Días atrás, Bob Nelson, líder en motivación de equipos y un gran amigo, me hizo llegar un libro de su autoría al que tituló “Ubuntu”. Me conecté inmediatamente con el título y con la historia que relataba, porque está relacionada a un pueblo con el que tengo lazos familiares. Uno de los idiomas oficiales de Sudáfrica, país en el que creció mi esposo, es el zulú, y la palabra Ubuntu está ligada a un concepto de la filosofía ancestral africana que significa “somos una familia”. Una traducción aún más exacta sería: “una persona es una persona a través de los demás”.

Siguiendo la regla del Ubuntu, un principio que marcó el renacimiento de Sudáfrica bajo el liderazgo del gran Nelson Mandela, si tengo un trozo de pan y lo comparto, voy a salir beneficiado de esa acción. Esto se sustenta en el hecho de que para que lleguemos a este mundo hicieron falta dos personas. Es decir, que en un sentido casi literal, estamos destinados a la complementariedad. De alguna u otra manera, todos aprendimos a ser personas a través de otras personas. Somos parte de una red muy delicada y profunda.

Las reglas del Ubuntu también nos pueden llevar a entender el verdadero significado del trabajo en equipo, por el concepto que encierra con relación al valor de las personas. Muchas veces escucho decir a empresarios y ejecutivos que su empresa es su familia. Esto implica que todas las personas del equipo, sin excepción, son importantes y debe suponer que, como líderes, nos tomamos el tiempo suficiente para conocer a todos aquellos que están a nuestro alrededor. Conocerlos con sus fortalezas y debilidades, conocer aquello que es relevante para cada uno, sus objetivos o anhelos, y colaborar de manera intencional para crecer juntos.

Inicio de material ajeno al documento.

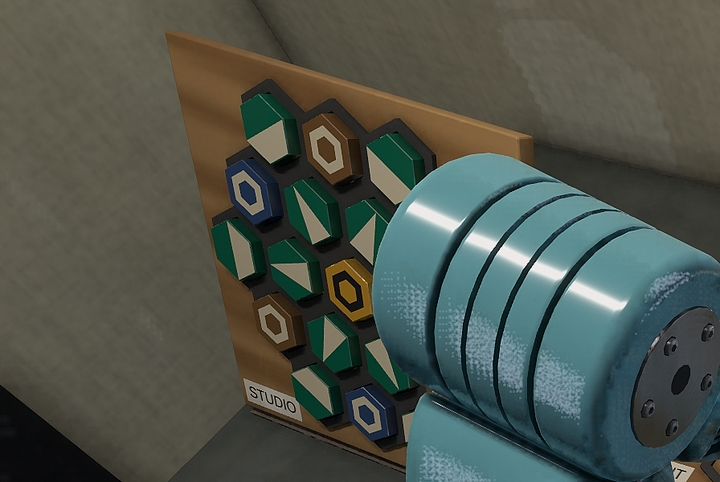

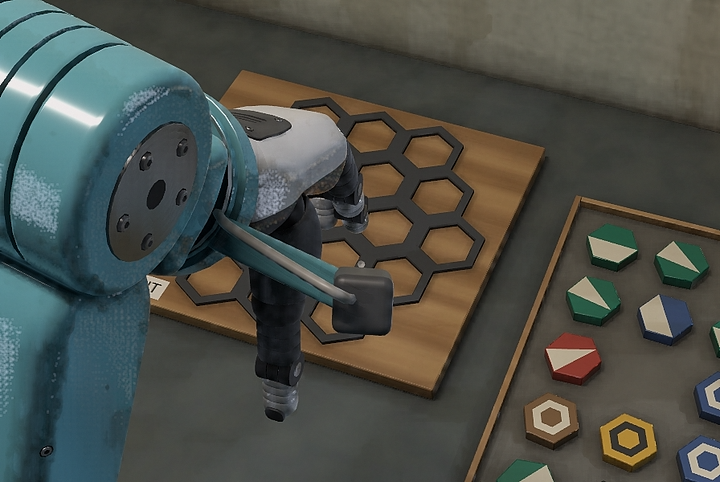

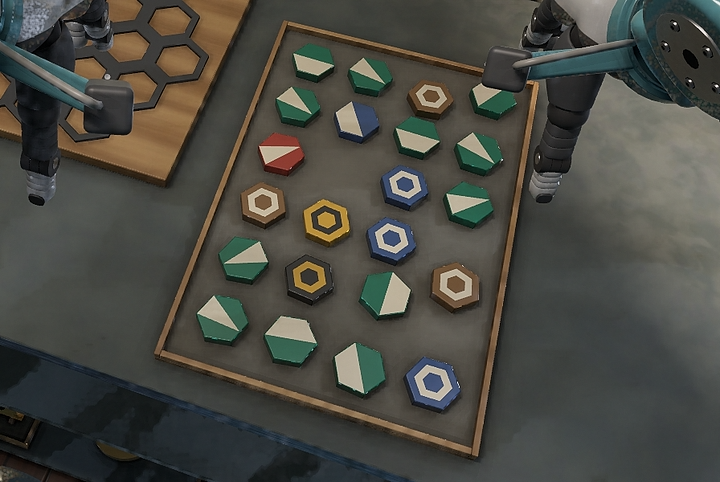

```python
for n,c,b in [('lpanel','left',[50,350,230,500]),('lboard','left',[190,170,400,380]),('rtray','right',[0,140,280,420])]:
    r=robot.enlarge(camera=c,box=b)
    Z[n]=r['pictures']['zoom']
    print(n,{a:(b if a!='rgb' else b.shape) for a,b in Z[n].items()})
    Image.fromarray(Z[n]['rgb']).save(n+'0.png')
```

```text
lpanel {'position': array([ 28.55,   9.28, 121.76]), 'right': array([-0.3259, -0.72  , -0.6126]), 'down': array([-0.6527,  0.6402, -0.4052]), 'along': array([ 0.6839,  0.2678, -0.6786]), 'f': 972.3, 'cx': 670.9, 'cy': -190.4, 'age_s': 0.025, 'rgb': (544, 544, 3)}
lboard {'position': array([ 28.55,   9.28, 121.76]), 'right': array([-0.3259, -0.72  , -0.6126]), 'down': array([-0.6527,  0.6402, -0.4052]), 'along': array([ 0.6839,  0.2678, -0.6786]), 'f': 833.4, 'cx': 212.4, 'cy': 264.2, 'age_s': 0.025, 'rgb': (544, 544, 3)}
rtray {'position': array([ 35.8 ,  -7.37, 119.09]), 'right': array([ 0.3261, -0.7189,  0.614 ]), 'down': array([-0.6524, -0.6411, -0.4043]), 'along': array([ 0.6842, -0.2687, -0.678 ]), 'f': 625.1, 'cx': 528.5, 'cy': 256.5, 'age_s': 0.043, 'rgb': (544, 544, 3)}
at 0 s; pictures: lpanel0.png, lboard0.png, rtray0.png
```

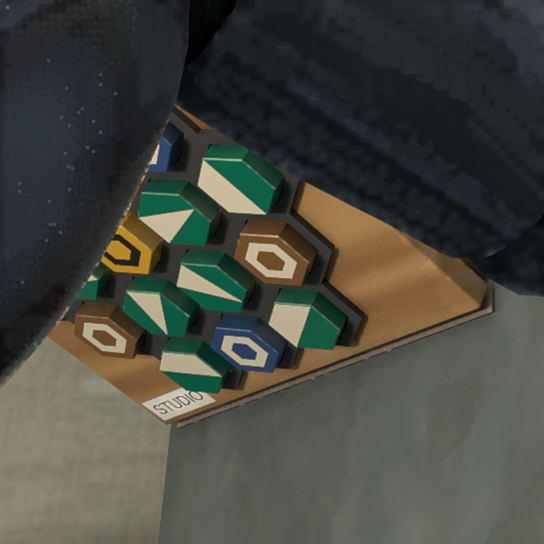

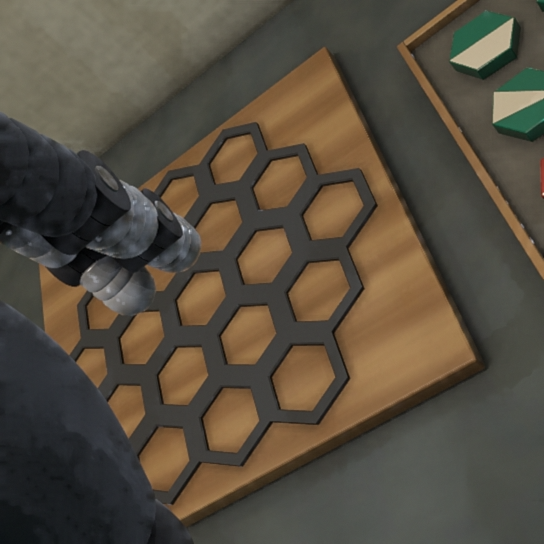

En zulú, las personas se saludan de la siguiente manera: “Sawubona” que significa “te estoy viendo”, y la respuesta por lo general es “sikhona”, que significa “estoy aquí”. Este saludo genera un momento mágico, en donde dos seres humanos son capaces de reconocerse uno al otro.

Muchas empresas hoy apuntan a lograr una mayor colaboración entre los miembros de su equipo. Pero este objetivo solo se puede alcanzar cuando todos los eslabones de esa cadena se sienten fuertes, respaldados, apreciados y comprometidos. Eso es lo que suma esfuerzos para lograr el éxito. Si deseas aplicar Ubuntu en el trabajo, tienes que empezar a enriquecer tu actitud y las creencias que tienes acerca de las personas. Ubuntu debe empezar contigo mismo. Todo el valor que debes reconocer en los demás primero debes verlo en tu persona. Lo mismo ocurre con la conexión: si deseas conectarte con las personas e influenciar positivamente en sus vidas, primero debes ser capaz de conocerte y auto liderarte. Es muy difícil dar lo que no tienes y más difícil es recibir cuando no estás preparado para hacerlo. Llevar a la práctica esta filosofía es un desafío gratificante que te lleva a vivir honrando la vida y el trabajo de aquellos a quienes eliges para que sean parte de tu equipo y de tu vida cotidiana.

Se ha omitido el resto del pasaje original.